La scuola che dirigo, che promuove  metodologie didattiche attive e partecipate, ha scelto quali indicatori per il giudizio sul processo di apprendimento la frequenza, la partecipazione, la motivazione, l’impegno, l’autonomia, lo spirito di iniziativa e la resilienza, poiché rappresentano effettivamente le variabili, che in modo più significativo influenzano l’esito dell’azione didattica del docente.
La sostituzione dei voti con livelli di raggiungimento degli obiettivi disciplinari è certamente un grande passo avanti, ma e necessario che si faccia uno sforzo ulteriore per affrontare e risolvere una serie di questioni che restano aperte:

  • il rapporto fra valutazione per obiettivi disciplinari e valutazione per competenze;
  • il rapporto fra valutazione per obiettivi disciplinari e valutazione delle competenze chiave e di cittadinanza che è prevista al termine della classe quinta, ma che sarebbe ragionevole prevedere in itinere, a partire dalla classe prima;
  •  il rapporto fra valutazione delle competenze di cittadinanza, valutazione dell’educazione civica e valutazione del comportamento, per evitare ripetizioni e ridondanze, essendovi numerose sovrapposizione  fra gli obiettivi.
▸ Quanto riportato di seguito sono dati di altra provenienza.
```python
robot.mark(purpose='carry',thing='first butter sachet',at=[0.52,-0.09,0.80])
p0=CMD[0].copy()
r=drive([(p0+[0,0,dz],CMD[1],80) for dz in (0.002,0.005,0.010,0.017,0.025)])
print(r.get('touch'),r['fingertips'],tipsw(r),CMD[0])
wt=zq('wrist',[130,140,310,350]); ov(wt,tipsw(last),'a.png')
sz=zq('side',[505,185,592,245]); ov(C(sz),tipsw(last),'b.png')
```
Rispetto alla valutazione del comportamento, è anacronistico richiedere un giudizio di tipo sintetico, che impedisce di analizzare i diversi aspetti che la dicitura “comportamento” comprende.
Nel comportamento confluiscono il rispetto delle regole, ma anche le relazioni con i pari e con gli adulti, le quali a loro volta si possono differenziare, nelle relazioni all’interno di gruppi di lavoro e relazioni all’interno del gruppo classe, il rispetto per l’ambiente circostante, nel senso ampio del termine.
I tanti problemi che affliggono in questo periodo la scuola non devono fare perdere di vista il problema della valutazione, rispetto al quale le scuole autonome possono e devono fare scelte diverse, coerenti con la propria offerta formativa, ma in un quadro generale chiaro e condiviso.